The other night I left my house to go to Bible study and before I got out of our neighborhood I felt the need to scream. Yep. Scream. It had been a busy day. I had a speaking engagement that morning before which I needed to make sure my house was “show-ready” for some potential buyers. Yes, we’ve had our house on the market. Which also meant I needed to drop off my kids and dogs at my mom’s house before the speaking event. All without getting sweaty and frustrated.
By God’s grace, it all went well. I kept it together while corralling all my people and animals. And I definitely sensed the Lord’s presence while speaking to that group of moms. Fast forward to the end of the day, after errands and dinner prep, when I got in my car alone to drive to Bible study. That’s when I needed to scream. So I screamed. Really loud. And it felt nice. Then I prayed. Also really loud about the current stuff in my life and spirit. And then I “heard” God speak a truth so clearly that it was as if He was sitting in the passenger seat talking audibly.
He said, “You’ll get to the other side of these things and you will know and see that I was faithful every single step of the way, Lara.” Exhale. I repeated it aloud, “I’ll get to the other side and see Your faithfulness. I’ll be able to identify things You did and doors You opened or closed. And I’ll praise You, Lord! Which means I can go ahead and praise You now for the ways You will keep on being faithful!” Exhale.

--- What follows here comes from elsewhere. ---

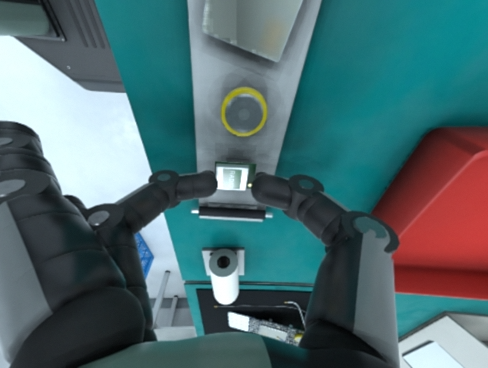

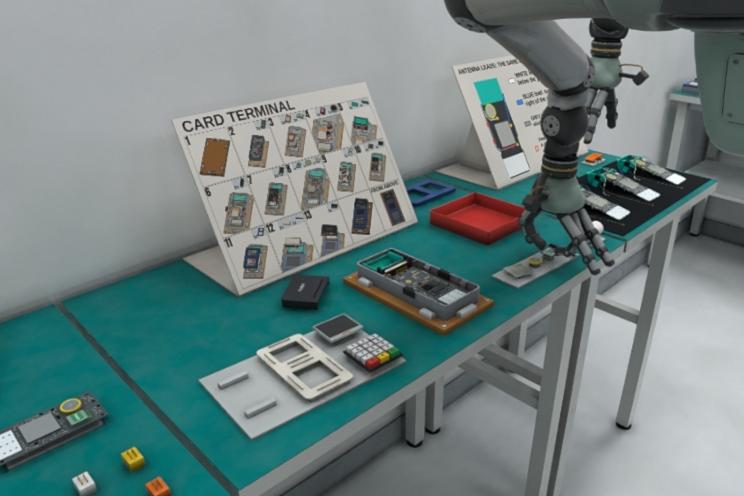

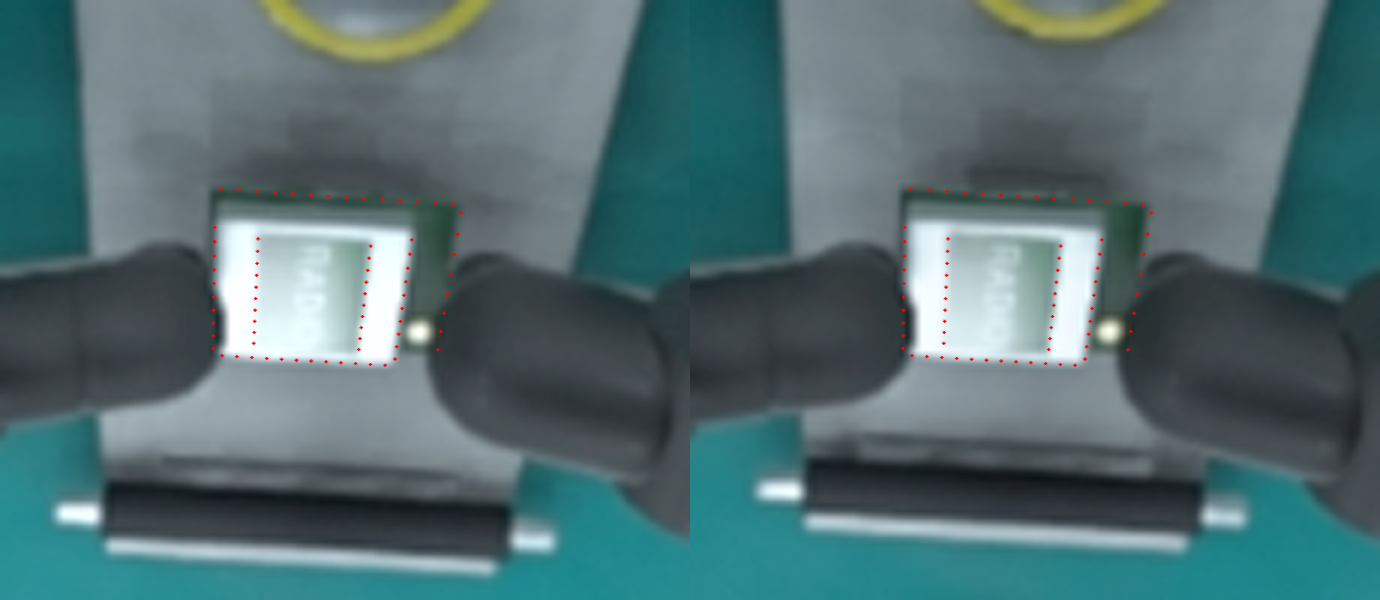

As I thought about the reality of that truth, hope and rest started to arise in me. I confessed my short-sightedness and I asked Him for greater faith in order that I would believe Him. And I praised Him. Because He promises to be faithful to His children. He promises.
So what if, in the middle of whatever the thing is that’s causing us to scream a little, we chose to praise Him for the finished work up ahead? What if we chose to believe that He will indeed work all things together for the good of those who love Him? I’m not talking the sugary sweet, vanilla latte kind of good — though He does those things too. But I mean the real good. The eternal good. The good that transforms us and sanctifies us. The good that draws us deep into the ultimate Good — our Father God.
I’m thinking that choice would affect our screaming. The choice to praise Him for how He is and will be faithful will cause hope to arise — hope in the love and character of our God. Press on, friends. Press on.
Fill me, Lord…
What causes you to “scream” in life these days?
I pray that today would be a day of great rest of soul, specifically about that issue, as you meditate upon the faithfulness of our God.